Challenges

This year, we are running the following challenges:

There will be a part of the workshop, where we announce the winners and plan to award a certificate for winning entries that provide a short description of their technical approach by a short technical report.

Please feel free to participate to these challenges and submit your solutions as an extended abstract or full paper. Visit the Call for Papers page for further details. Valerio Giuffrida is the challenges lead; contact with questions or concerns. Please also contact the competition organizers with specific questions regarding the competition.

Hierarchical Panoptic Segmentation of Crops and Weeds

In this challenge, one has to provide a hierarchical panoptic segmentation of sugar beets and weeds. More specifically, methods have to predict a semantic segmentation of sugar beets and weeds, but also an instance segmentation of crops and instance segmentation of the leaves. Thus, it is possible to get phenotypic information of the whole crop but also more fine-grained information.

More details about this challenge can be found here.

Please contact Jens Behley if you have specific questions about this competition and concerns regarding the submission on CodaLab.

The challenge concluded on September 1, 2023 and the ranking of the competition have been determined based on the score and the submitted technical report.

Place Authors Technical Report
1 Lu et al., Xidian University, China PDF
2 Nguyen et al., National Yang Ming Chiao Tung University, Taiwan PDF
3 Güldenring et al., Technical University of Denmark, Denmark PDF
4 Chen et al., University of Science and Technology of China, China PDF
5 Darbyshire et al., University of Lincoln, UK PDF

Note: The technical reports (up to 4 pages) are non-peer reviewed descriptions of the technical approach of the submissions. All contents are the intellectual property of the respective authors and should be acknowledged accordingly.

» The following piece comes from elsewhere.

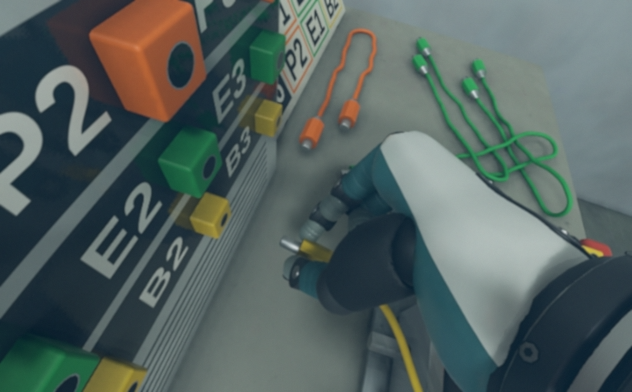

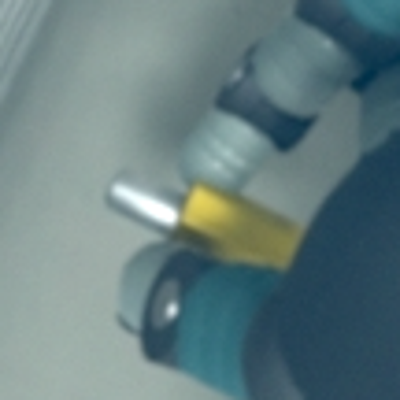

The 1st, 2nd, and 3rd place get a certificate and have the opportunity to present their work at the workshop.

Deep Nutrient Deficiency - Dikopshof - Winter Wheat and Winter Rye

In this challenge, we provide an image dataset of winter wheat and winter rye, where the task is to perform image classification to determine fertilizer treatments and consequently a solution to recognize nutrient deficiencies.

More details about the challenge can be found here.

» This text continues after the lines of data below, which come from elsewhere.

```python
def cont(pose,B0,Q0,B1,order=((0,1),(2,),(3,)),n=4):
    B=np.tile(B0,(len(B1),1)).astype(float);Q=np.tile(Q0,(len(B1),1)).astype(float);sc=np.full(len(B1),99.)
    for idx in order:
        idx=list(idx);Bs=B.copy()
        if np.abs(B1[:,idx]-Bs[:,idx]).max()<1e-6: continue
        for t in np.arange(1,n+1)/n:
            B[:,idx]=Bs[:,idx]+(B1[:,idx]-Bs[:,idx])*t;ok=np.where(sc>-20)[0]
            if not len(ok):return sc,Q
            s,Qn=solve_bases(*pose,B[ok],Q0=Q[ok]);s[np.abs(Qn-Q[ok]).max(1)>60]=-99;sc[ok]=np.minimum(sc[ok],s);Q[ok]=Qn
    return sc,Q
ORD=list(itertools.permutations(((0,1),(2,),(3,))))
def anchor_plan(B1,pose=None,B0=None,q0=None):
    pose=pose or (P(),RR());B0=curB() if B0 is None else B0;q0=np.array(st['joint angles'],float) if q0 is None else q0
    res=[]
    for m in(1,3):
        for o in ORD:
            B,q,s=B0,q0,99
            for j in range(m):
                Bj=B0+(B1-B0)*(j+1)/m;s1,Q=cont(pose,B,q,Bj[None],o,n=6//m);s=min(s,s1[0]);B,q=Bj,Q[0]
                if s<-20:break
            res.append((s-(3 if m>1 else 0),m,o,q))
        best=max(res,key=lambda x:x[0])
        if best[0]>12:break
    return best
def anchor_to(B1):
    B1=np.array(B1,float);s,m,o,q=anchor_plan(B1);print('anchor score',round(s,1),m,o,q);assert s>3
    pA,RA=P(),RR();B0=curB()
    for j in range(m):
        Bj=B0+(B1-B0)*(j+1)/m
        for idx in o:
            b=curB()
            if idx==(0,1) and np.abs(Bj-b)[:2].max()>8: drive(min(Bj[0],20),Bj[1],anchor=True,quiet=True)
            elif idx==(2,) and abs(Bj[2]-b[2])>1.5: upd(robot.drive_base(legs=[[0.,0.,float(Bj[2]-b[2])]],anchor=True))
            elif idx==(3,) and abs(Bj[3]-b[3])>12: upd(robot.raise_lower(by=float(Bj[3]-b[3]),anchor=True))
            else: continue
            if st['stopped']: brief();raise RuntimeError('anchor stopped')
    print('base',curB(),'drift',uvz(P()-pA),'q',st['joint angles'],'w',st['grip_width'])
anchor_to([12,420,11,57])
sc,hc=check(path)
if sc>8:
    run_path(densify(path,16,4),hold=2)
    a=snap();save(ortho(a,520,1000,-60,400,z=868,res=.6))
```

Please contact Jinhui Yi if you have specific questions about this competition and concerns regarding the submission on CodaLab.

The challenge concluded on September 1, 2023 and the ranking of the competition have been determined based on the score and the submitted technical report.

Place Authors Technical Report
1 Zhang et al., University of Queensland, Australia PDF
2 Wang et al., Technical University of Munich, Germany PDF
3 Liu et al., Xi’an Jiaotong University, China PDF
4 Kuzu et al., Germany Aerospace Center (DLR), Germany PDF

Note: The technical reports (up to 4 pages) are non-peer reviewed descriptions of the technical approach of the submissions. All contents are the intellectual property of the respective authors and should be acknowledged accordingly.

The 1st, 2nd, and 3rd place get a certificate and have the opportunity to present their work at the workshop.